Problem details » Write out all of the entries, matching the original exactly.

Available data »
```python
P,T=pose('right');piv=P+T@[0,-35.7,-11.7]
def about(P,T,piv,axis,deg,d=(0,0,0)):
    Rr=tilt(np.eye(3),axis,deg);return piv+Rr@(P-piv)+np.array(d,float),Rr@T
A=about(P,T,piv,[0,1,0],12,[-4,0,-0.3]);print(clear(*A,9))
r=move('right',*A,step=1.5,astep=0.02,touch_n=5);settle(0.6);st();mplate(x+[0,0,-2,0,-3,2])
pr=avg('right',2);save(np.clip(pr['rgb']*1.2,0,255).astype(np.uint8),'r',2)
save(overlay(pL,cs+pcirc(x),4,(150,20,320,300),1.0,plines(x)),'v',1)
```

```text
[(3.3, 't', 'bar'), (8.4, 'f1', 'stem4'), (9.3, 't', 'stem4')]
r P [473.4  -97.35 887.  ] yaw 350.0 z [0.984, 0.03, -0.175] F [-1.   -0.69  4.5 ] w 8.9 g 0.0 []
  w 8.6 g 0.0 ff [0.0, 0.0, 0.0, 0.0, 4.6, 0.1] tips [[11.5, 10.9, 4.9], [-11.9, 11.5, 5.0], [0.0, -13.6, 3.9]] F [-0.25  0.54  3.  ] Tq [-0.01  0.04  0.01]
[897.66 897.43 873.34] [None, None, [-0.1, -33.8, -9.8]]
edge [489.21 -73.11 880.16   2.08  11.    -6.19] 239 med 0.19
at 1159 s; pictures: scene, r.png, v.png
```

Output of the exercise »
```python
P,T=pose('right');piv=P+T@[0,-35.7,-11.7]
def about(P,T,piv,axis,deg,d=(0,0,0)):
    Rr=tilt(np.eye(3),axis,deg);return piv+Rr@(P-piv)+np.array(d,float),Rr@T
A=about(P,T,piv,[0,1,0],12,[-4,0,-0.3]);print(clear(*A,9))
r=move('right',*A,step=1.5,astep=0.02,touch_n=5);settle(0.6);st();mplate(x+[0,0,-2,0,-3,2])
pr=avg('right',2);save(np.clip(pr['rgb']*1.2,0,255).astype(np.uint8),'r',2)
save(overlay(pL,cs+pcirc(x),4,(150,20,320,300),1.0,plines(x)),'v',1)
```

```text
[(3.3, 't', 'bar'), (8.4, 'f1', 'stem4'), (9.3, 't', 'stem4')]
r P [473.4  -97.35 887.  ] yaw 350.0 z [0.984, 0.03, -0.175] F [-1.   -0.69  4.5 ] w 8.9 g 0.0 []
  w 8.6 g 0.0 ff [0.0, 0.0, 0.0, 0.0, 4.6, 0.1] tips [[11.5, 10.9, 4.9], [-11.9, 11.5, 5.0], [0.0, -13.6, 3.9]] F [-0.25  0.54  3.  ] Tq [-0.01  0.04  0.01]
[897.66 897.43 873.34] [None, None, [-0.1, -33.8, -9.8]]
edge [489.21 -73.11 880.16   2.08  11.    -6.19] 239 med 0.19
at 1159 s; pictures: scene, r.png, v.png
```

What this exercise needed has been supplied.